Respiratory Syncitial virus
0 Sifat : Sama dengan Parainfluenza virus
0 Virulensi Organisme :
Replikasi respiratory syncytial virus awalnya terjadi di sel epitel
nasofaring. Virus dapat menyebar ke dalam saluran nafas bawah dan
menyebabkan bronkiolitis serta pneumonia. Antigen virus dapat dideteksi
disaluran nafas atas dan didalam sel epitel yang terkelupas. Viremia,
kalaupun terjadi, tergolong jarang.
Masa inkubasi antara pajaran dan awitan penyakit adalah 3-5 hari.

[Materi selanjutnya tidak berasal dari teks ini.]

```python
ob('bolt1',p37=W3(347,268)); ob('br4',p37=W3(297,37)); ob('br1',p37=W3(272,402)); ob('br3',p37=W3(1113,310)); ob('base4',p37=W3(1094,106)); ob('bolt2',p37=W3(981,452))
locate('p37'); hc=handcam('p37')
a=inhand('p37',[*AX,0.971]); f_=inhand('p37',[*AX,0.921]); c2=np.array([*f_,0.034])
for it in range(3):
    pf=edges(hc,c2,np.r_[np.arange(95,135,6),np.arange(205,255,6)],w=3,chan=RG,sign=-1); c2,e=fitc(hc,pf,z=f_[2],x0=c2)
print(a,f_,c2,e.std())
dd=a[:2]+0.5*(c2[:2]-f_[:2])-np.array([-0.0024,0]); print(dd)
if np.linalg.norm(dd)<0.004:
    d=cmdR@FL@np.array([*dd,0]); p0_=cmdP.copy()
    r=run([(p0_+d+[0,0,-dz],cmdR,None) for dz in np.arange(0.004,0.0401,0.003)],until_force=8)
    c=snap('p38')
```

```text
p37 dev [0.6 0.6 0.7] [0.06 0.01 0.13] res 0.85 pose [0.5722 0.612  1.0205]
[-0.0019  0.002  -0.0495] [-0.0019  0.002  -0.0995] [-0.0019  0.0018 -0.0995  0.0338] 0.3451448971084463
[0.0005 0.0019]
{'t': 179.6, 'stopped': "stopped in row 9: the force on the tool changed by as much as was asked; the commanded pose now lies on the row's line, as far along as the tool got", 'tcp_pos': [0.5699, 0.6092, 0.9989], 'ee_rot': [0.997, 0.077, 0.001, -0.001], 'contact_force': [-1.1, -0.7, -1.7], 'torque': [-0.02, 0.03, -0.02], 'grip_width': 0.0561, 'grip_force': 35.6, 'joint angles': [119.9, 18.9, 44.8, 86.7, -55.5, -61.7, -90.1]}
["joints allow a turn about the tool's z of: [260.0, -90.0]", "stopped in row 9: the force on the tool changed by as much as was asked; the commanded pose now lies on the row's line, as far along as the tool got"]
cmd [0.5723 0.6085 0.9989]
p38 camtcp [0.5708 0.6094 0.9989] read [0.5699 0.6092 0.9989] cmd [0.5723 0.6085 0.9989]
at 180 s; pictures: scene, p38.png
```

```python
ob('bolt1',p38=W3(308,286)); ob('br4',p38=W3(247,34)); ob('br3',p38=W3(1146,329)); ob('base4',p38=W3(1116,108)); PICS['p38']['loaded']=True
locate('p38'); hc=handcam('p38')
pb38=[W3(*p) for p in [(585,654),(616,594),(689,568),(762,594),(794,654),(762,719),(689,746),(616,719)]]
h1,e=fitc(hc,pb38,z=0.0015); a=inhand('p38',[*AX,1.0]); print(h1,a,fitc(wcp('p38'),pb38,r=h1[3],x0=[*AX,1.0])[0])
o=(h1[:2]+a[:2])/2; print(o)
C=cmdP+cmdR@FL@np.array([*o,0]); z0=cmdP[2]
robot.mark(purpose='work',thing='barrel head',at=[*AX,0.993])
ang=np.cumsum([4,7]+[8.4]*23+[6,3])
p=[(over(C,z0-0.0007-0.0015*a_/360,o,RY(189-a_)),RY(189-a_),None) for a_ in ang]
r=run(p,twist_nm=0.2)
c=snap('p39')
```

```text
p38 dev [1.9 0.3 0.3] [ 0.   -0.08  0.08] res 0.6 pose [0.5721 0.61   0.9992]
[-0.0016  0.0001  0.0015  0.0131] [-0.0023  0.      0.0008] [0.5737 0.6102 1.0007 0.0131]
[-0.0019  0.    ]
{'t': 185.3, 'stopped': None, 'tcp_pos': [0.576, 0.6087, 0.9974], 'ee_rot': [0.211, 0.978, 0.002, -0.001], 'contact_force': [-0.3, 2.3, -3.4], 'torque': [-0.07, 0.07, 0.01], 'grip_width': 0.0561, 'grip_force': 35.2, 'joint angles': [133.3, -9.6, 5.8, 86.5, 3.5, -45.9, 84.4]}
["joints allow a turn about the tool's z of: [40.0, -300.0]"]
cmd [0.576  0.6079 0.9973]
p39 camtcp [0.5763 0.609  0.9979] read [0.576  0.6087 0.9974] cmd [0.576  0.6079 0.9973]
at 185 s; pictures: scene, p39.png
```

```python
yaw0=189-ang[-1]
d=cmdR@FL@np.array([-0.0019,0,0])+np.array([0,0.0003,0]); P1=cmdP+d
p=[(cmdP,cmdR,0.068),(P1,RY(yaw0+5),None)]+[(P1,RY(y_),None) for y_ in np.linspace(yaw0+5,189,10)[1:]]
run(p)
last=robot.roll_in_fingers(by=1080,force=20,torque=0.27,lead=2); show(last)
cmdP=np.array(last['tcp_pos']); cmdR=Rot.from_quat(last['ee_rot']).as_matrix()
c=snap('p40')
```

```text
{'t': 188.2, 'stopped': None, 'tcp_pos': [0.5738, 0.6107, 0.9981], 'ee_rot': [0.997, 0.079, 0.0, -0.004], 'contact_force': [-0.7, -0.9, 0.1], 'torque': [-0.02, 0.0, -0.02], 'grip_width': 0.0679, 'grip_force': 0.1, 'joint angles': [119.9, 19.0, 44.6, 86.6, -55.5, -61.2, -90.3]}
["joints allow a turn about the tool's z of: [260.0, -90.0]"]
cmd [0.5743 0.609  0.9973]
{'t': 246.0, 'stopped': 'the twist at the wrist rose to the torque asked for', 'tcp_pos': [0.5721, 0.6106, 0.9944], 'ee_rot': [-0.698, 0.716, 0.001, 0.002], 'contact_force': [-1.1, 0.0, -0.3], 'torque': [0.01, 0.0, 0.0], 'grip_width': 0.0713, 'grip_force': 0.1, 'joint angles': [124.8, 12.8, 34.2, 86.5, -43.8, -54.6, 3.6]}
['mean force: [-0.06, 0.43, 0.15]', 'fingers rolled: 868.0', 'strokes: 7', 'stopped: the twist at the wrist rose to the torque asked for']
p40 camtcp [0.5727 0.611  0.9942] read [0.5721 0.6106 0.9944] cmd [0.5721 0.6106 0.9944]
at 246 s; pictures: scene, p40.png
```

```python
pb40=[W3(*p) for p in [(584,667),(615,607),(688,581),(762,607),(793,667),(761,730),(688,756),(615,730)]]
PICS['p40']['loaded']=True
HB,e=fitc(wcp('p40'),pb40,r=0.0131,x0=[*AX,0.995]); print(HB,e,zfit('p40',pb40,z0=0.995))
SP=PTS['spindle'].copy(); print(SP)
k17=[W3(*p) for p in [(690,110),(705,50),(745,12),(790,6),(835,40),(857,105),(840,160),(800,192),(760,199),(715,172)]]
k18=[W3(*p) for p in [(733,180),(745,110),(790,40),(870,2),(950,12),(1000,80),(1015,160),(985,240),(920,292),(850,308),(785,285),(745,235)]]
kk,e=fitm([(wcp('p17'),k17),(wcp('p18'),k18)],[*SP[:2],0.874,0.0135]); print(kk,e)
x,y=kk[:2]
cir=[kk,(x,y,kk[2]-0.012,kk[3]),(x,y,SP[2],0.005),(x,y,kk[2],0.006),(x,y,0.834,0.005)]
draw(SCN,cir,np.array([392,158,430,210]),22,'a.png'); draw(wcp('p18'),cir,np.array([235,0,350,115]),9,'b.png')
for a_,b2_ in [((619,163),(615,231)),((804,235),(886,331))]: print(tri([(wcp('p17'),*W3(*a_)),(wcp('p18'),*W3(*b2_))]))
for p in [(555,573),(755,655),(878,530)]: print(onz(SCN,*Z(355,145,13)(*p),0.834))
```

Pelepasan virus dapat terus terjadi selama 1-3 minggu pada bayi dan anak
kecil, sementara pada orang dewasa hanya 1-2 hari. Titer virus yang tinggi
terdapat dalam sekret saluran nafas anak kecil. Ukuran inokulum merupakan
penentu keberhasilan infeksi yang penting pada orang dewasa (dan
kemungkinan juga pada anak).
Sistem imun yang utuh tampaknya berperan penting meredakan infeksi,
karena penderita yang imunitas berperantara selnya terganggu dapat terus
terinfeksi respiratory syncytial virus dan melepaskan virus selama berbulan-
bulan.
Meski jalan nafas bayi yang sangat muda sempit dan mudah tersumbat
oleh peradangan serta edema, hanya sejumlah kecil bayi muda yang
menderita penyakit respiratory syncytial virus yang berat. Menurut laporan,
kerentanan terhadap bronkiolitis terkait secara genetik dengan
polimorfisme terhadap gen imun alamiah.